Marianne Aellen1,David Norris1
ETH Zurich1
Marianne Aellen1,David Norris1
ETH Zurich1
Photonic integrated circuits utilize waveguides to route electromagnetic signals. To amplify these signals, a gain material must be included. In this case, design optimization requires the relationship between amplification and waveguide geometry to be understood. The confinement factor links the gain experienced by the guided mode to the geometry-independent amplification strength of the gain material. Several expressions for the confinement factor have appeared in the literature. Unfortunately, not all of these expressions apply to strongly confined waveguide modes, which are desired in miniaturized optical components. Here, we elucidate the most general description of the confinement factor. Further, we clarify which simplifications have led to other formulations. While related to confinement, these are not generally applicable to the determination of the amplification of a guided mode. Using two numerical examples, we demonstrate the validity and limitation of various expressions of the confinement factor.
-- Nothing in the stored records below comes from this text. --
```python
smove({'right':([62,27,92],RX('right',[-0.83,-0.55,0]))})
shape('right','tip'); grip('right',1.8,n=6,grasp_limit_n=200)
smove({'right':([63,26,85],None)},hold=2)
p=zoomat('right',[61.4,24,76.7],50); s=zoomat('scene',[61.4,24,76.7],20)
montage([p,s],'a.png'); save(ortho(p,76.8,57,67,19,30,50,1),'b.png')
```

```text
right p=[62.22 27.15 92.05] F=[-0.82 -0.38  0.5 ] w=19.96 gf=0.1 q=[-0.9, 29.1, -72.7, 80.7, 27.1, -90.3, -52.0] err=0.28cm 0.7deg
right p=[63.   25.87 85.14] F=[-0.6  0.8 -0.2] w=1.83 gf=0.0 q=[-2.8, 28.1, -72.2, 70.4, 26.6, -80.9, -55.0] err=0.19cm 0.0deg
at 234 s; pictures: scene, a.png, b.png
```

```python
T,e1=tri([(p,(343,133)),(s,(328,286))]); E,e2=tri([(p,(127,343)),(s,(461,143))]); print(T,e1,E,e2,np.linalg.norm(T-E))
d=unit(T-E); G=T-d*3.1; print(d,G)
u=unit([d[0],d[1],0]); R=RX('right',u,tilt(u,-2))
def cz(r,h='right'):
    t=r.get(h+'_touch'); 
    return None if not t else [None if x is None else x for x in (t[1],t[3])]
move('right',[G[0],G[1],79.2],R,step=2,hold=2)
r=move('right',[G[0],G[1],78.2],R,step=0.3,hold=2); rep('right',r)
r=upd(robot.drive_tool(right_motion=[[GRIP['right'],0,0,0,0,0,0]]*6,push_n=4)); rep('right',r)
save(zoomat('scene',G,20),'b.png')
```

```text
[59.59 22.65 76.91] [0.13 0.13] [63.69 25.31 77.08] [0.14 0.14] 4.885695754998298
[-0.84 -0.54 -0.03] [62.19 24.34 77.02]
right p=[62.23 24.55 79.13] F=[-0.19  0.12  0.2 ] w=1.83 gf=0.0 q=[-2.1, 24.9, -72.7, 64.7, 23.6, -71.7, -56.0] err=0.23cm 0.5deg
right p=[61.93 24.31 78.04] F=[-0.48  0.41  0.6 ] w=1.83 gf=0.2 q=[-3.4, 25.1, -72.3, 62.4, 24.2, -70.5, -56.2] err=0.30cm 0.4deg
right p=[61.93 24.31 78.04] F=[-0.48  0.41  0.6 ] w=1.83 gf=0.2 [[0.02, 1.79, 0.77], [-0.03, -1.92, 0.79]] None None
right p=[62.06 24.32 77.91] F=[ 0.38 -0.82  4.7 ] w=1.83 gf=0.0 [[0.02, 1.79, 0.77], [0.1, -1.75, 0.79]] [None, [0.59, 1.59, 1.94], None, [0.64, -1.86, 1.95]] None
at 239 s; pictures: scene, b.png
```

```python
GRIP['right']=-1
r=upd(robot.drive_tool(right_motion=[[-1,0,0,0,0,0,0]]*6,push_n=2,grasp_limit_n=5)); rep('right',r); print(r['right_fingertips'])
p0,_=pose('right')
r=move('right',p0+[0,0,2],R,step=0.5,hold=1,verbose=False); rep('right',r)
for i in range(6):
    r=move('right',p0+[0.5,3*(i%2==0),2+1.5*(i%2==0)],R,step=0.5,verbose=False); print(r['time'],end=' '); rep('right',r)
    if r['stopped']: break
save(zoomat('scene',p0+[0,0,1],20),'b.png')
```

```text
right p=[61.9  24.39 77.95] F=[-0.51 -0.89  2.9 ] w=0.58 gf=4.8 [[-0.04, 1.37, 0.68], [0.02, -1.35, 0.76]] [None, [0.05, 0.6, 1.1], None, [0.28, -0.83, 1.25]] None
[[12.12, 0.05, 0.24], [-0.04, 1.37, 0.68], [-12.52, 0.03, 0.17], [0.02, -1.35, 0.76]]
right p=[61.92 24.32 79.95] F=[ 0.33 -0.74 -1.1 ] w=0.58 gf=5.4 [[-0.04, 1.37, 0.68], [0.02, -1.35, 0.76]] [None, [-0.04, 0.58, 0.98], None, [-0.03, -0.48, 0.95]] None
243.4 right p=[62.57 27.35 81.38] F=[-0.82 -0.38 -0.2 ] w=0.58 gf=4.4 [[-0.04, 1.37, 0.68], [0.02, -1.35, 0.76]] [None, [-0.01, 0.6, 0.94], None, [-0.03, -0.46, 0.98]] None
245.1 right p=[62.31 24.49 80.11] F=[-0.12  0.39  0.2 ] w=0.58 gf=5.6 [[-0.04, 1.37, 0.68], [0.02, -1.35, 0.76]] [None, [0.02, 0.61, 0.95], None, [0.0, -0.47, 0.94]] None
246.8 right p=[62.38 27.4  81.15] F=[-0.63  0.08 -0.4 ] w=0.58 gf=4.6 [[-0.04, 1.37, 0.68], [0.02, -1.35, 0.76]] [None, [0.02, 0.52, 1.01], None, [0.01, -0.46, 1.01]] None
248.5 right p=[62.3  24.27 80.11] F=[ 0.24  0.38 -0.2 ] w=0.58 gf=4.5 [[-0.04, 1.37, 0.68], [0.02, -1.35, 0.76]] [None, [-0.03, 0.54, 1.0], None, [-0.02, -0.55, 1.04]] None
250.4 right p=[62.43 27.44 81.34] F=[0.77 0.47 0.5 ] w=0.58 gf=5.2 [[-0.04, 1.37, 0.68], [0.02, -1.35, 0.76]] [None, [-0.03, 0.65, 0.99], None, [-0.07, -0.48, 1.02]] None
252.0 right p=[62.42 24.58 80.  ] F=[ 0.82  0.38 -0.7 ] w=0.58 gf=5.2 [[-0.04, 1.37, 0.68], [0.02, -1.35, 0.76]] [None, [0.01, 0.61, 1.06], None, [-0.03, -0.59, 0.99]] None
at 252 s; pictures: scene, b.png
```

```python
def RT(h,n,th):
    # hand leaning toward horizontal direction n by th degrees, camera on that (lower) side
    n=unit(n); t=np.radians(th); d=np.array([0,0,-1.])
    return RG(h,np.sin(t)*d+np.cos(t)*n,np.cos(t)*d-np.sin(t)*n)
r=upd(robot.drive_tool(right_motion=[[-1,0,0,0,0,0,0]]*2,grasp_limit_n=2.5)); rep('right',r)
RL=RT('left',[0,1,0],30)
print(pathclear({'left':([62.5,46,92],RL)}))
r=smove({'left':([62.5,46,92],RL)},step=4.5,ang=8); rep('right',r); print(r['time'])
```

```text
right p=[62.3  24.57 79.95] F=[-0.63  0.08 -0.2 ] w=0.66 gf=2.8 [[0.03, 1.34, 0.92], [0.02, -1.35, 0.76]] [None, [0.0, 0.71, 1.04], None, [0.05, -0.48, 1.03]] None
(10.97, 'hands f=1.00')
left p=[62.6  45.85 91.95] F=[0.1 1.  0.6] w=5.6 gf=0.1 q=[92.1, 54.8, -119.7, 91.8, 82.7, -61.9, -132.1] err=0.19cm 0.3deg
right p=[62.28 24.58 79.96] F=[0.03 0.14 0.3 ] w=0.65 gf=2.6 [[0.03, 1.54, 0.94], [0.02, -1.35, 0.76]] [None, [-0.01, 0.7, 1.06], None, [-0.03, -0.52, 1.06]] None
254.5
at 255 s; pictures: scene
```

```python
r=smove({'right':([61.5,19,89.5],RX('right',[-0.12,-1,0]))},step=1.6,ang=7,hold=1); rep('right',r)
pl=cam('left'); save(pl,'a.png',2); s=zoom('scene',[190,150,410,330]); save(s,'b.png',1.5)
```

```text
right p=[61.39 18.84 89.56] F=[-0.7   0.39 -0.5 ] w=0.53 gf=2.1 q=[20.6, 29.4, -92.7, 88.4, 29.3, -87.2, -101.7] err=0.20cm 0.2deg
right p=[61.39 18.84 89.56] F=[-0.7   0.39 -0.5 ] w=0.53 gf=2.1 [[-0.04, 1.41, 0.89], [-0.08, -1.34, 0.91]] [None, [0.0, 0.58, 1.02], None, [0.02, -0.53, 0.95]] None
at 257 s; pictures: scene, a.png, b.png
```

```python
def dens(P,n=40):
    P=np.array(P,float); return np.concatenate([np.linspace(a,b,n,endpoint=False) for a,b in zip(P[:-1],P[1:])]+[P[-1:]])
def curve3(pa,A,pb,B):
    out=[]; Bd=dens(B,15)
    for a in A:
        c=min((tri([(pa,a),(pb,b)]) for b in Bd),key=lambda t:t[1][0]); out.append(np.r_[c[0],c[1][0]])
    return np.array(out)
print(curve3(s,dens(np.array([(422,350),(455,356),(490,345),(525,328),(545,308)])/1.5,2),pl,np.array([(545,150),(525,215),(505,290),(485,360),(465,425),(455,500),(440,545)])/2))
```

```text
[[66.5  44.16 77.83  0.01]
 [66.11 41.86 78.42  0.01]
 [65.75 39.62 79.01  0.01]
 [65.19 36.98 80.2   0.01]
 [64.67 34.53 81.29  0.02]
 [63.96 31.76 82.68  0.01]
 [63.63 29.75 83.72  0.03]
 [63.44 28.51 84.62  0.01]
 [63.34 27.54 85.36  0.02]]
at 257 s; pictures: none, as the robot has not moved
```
In high-index-contrast or metallic waveguides, it is typically found that the confinement factor exceeds unity. This counter-intuitive result can be explained by a slowdown of the guided light. Only the general expression of the confinement factor can capture this behavior. Our discussion here provides the necessary understanding to correctly employ the confinement factor for optimization of designs in nanophotonics and plasmonics.